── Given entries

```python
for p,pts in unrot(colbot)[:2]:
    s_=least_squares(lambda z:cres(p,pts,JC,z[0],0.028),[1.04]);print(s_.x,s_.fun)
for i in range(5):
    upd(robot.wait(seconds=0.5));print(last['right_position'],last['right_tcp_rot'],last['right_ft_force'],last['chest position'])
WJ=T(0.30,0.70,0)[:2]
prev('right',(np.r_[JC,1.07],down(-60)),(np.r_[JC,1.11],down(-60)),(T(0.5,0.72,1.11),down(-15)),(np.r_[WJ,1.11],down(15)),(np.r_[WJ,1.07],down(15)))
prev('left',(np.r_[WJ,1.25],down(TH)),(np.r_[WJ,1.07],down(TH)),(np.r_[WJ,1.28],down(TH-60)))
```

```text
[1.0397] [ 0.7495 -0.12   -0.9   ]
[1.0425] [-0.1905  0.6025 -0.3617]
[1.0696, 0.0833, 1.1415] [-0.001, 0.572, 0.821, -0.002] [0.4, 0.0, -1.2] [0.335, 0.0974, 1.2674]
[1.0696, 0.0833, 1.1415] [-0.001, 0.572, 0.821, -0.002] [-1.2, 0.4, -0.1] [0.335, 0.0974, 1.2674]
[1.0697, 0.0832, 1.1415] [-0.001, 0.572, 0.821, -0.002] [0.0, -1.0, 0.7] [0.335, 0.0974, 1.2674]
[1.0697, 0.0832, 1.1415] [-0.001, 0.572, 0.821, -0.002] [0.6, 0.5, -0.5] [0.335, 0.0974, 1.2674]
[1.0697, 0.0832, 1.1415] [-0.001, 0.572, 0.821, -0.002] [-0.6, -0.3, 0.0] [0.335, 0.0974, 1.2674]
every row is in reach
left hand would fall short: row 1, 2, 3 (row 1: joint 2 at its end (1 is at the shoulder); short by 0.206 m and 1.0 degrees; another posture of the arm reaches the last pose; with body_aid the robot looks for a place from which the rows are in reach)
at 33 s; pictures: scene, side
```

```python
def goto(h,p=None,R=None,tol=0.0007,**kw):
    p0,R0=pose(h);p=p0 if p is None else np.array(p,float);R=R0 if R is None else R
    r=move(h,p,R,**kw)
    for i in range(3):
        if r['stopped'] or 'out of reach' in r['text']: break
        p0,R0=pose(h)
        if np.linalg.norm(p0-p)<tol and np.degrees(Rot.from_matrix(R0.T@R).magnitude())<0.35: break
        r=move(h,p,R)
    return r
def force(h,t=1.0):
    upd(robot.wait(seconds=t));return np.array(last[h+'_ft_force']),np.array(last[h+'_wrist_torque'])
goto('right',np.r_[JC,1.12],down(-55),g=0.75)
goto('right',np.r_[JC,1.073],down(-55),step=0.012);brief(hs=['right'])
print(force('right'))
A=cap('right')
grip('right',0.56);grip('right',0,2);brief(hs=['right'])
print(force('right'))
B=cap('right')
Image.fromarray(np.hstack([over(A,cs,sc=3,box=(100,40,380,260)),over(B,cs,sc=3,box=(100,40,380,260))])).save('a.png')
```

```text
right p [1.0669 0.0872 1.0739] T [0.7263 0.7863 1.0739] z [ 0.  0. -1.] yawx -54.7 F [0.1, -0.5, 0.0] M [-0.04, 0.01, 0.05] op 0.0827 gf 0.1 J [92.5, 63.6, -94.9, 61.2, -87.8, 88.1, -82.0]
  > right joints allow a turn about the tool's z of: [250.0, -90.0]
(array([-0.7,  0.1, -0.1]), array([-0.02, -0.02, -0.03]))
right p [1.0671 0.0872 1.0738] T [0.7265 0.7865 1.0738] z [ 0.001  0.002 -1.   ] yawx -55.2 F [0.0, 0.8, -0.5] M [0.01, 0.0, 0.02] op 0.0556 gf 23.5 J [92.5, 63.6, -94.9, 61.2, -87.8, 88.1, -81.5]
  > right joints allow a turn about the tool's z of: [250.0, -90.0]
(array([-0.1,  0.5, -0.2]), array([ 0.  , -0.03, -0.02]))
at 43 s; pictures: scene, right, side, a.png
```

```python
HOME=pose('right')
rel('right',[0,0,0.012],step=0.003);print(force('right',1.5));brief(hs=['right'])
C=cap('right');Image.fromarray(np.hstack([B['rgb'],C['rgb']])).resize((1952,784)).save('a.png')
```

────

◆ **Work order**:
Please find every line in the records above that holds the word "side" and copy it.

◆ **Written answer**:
at 33 s; pictures: scene, side
at 43 s; pictures: scene, right, side, a.png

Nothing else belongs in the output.